Era sábado, un sábado con parches de sol como pausas publicitarias entre la programación monotemática de lluvia y penumbra. Coincidiendo con una de estas pausas, sonó en la puerta trasera una llamada ligera, tímida, como el redoble fúnebre de una procesión de ratones.
Flaca suele llamar maullando, así que fui a abrir, intrigada.
No era Flaca, aunque por el tamaño casi lo parecía. Era una dulce abuelita, vestida con un chándal de colores lisérgicos, bajita y frágil tras las gafas de gruesos cristales. Yo la conocía de vista, vive en el complejo de apartamentos y a veces se la ve entrando y saliendo de su flamante Lexus verde metalizado.

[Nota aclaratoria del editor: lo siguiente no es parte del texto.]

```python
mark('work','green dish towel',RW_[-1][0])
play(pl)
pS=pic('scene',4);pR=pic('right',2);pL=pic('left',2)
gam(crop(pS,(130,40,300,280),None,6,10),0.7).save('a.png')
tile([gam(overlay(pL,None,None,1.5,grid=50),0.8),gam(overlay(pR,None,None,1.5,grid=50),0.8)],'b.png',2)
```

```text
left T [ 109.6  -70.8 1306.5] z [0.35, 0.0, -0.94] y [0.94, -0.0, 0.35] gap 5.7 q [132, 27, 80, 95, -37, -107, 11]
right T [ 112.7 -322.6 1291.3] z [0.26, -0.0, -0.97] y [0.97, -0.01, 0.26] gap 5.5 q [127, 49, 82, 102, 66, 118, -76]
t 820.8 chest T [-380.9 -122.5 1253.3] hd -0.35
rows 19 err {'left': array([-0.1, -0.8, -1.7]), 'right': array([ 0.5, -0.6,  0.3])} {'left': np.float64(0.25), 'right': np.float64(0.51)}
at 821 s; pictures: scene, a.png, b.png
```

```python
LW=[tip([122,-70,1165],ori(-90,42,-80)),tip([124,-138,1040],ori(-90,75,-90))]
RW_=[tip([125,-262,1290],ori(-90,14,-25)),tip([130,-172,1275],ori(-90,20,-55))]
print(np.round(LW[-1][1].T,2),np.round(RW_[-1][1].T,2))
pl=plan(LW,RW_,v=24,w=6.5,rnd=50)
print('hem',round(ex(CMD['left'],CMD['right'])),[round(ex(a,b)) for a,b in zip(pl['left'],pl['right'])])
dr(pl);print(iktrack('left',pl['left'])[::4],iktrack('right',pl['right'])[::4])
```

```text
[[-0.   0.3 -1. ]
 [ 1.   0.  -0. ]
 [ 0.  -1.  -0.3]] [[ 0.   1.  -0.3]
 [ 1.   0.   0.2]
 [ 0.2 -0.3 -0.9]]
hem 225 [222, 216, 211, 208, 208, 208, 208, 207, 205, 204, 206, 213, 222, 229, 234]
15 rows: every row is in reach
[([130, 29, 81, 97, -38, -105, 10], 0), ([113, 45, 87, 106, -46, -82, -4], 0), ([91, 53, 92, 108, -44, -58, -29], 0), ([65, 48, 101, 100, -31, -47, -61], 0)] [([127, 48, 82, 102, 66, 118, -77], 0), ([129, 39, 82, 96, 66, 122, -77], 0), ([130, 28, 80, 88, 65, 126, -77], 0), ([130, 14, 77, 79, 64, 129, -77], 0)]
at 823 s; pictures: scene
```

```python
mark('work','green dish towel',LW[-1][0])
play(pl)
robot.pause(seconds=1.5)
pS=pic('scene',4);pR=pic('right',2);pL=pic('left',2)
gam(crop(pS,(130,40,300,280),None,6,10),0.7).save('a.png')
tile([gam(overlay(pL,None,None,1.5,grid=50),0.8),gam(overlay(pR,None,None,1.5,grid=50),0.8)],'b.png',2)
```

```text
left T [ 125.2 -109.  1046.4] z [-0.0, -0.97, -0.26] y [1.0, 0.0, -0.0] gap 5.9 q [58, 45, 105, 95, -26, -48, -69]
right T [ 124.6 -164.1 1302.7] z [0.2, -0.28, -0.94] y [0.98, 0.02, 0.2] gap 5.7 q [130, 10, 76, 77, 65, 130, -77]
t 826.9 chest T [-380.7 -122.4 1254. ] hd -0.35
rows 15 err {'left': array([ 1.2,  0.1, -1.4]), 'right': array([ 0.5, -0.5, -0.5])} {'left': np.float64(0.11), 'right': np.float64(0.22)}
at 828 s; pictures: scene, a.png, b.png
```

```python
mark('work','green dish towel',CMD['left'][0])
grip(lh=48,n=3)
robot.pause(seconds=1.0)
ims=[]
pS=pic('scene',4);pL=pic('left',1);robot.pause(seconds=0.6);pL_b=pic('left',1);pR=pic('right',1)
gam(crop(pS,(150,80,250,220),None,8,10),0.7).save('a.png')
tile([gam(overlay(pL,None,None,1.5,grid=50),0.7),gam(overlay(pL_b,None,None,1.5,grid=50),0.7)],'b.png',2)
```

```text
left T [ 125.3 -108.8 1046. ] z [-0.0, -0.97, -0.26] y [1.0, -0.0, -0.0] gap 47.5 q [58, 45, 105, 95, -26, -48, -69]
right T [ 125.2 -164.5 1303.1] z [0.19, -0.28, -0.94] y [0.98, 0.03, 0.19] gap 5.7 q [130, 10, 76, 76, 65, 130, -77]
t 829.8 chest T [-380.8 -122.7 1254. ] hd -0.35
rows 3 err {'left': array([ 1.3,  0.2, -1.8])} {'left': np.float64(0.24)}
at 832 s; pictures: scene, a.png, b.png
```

-Hola -me dijo-, no quiero molestar, pero ¿es usted la que alquila los apartamentos?
Le dije que no molestaba aunque quisiera, y que no, yo no era, y que si preguntaba por la joven pareja que se encarga de administrar las peticiones de futuros inquilinos y de las mil y una chapucillas que los residentes requieren, vivían en la puerta 10, aquí al lado justo. Ella no perdió la sonrisa. De hecho su expresión cambió tan poquito que no sé si entendió lo que le dije, porque acto seguido pasó a explicarme que se había dejado las llaves dentro y no podía entrar a su apartamento, y que por eso quería que alguien le abriera la puerta.
Le aseguré que entendía su problema pero que no estaba en mi mano solucionarlo, y que en todo caso debía hablar con Dawn y Bryan, aquí al lado, apartamento 10, no tiene más que dar la vuelta y entrar por la puerta de la fachada norte -sí, norte, qué pasa, aquí nos sabemos los puntos cardinales al dedillo-. Ella siguió sonriendo.
-Mire -dije al fin, en traducción libre-, qué porras, pase y le abro yo la otra puerta que da al rellano y ahí mismo tiene la puerta al apartamento 10, sin tener que hacer maniobras complicadas ni andar tanto.
No sé si entendió mis palabras pero mi gesto invitándola a pasar fue bastante explícito -aunque inusitado en un estadounidense-. Me siguió a pasitos cortos, disculpándose todo el rato por molestar, hasta que le abrí la puerta y le señalé la entrada al apartamento 10. Se sabe por el número 10 que, en grandes caracteres de estaño, adornaba la hoja.
-Ese es el apartamento 10 -dije, por si acaso, remachando mis palabras con un dedo bien apuntado al número-, y ahí viven los encargados. Ellos le abrirán su apartamento.
Me dio las gracias la abuelita con mucho gracejo y allá que se fue, a enfrentarse a su destino, o lo que fuera. Yo volví a mis labores.
Al cabo de cosa de un cuarto de hora, volvieron a llamar a la puerta trasera. Fui a abrir, y sí, era la dulce abuelita, con la misma sonrisa, el mismo chándal cegador, las mismas gafas de gruesos cristales.
-Hola -me dijo-, no quiero molestar, pero ¿es este el apartamento 10?
Toma ya dejà vu, pensé, mientras la abuelita me explicaba con calma que se había dejado las llaves dentro y no podía entrar a su apartamento, y que por eso quería que alguien le abriera la puerta.
Le aseguré que entendía su problema pero que no estaba en mi mano solucionarlo, y que si preg[RECURSIVITY LOOP ABORTED. PLEASE RESTART]

Le expliqué de nuevo la diferencia entre el apartamento 11 (el mío, donde no había encargados), y el 10 (el de Dawn y Bryan, los encargados, lleno de llaves maestras para abrir apartamentos inaccesibles), le dije que si quería podía volver a intentar llamar a la puerta del apartamento 10 pasando a través del mío, le ofrecí esperar en el mío si Dawn y Bryan no estaban en casa, y finalicé con el mismo gesto con que le había invitado a pasar antes. Ella sonreía, impertérrita.
-¿Entonces al 10 se entra por el otro lado? -me preguntó. Le dije que sí, y le volví a indicar el camino, y ella desapareció a pasitos cortos, tras darme muy amablemente las gracias, tan ajena y sonriente como antes.
No hubo tercera llamada. Y la verdad, no sé si eso me alegra o no.